While this is happening, Nevyn meets Lyssa's elder son, Aderyn. He teaches the boy a little herbcraft, and eventually takes him as apprentice in sorcery.

===Year 1062===
Lovyan discovers that Rhodry has fathered a bastard child on a low-born girl, and decides to put the child into fosterage with one of her noble servitors when it is born. In the meantime, Lovyan is having trouble with some of her vassals. A number of minor lords are sitting on the edge of rebellion over matters of succession and taxes. Lovyan's own liege lord, Rhys, the Gwerbret of Aberwyn (who is also her eldest son), makes it very clear that he won't intervene unless she disinherits Rhodry.

Cullyn, meanwhile has taken a hire guarding a caravan heading toward the kingdom's western border to trade with the mysterious Westfolk. On the way, Jill sees the eerie Loddlaen, a councilor to Lord Corbyn of Bruddlyn. At the trading camp, Jill meets Aderyn, an old Deverrian man who lives with the Westfolk. She also learns that Loddlaen is a fugitive murderer. At the conclusion of the trading, Aderyn and several of the Westfolk accompany the caravan back to the city of Cannobaen, to begin legal proceedings against Loddlaen in Lovyan's court.

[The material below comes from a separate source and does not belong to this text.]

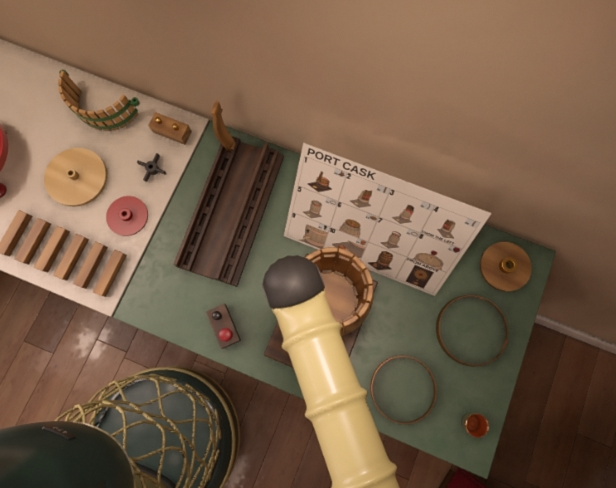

On the way to Cannobaen, the caravan is attacked by bandits, and flees to an abandoned fort to make their stand. Aderyn transforms himself into an owl to spy on the bandits. He discovers that they aren't bandits at all, but warriors from several different lords, including Corbyn. Cullyn sends Jill to beg the Lovyan for aid. By a stroke of luck, Jill comes across Rhodry and his entire warband on the road, in the midst of a day-long training exercise.

Meanwhile, the attacking army has reached the fort. The defense is thin: two swordsmen, two archers, and six stavemen. Albaral, a man of the Westfolk, is slain, but the attackers are defeated when Rhodry and his warband arrive.

==Characters==

- Jill
- Nevyn
- Cullyn of Cerrmor
- Rhodry Maelwaedd
- Perryn

==Publication history==
Daggerspell was first published in hardcover by Del Rey in 1986. In 1993, an author's definitive edition was released as a mass market paperback by Bantam. The Kindle edition is available from Random House from Amazon. Bantam Spectra published the revised edition as an e-book in both Kindle and Nook formats in December 2010.

In June 2018, Tantor Audio released an unabridged audio recording of the revised edition narrated by Ruth Urquhart.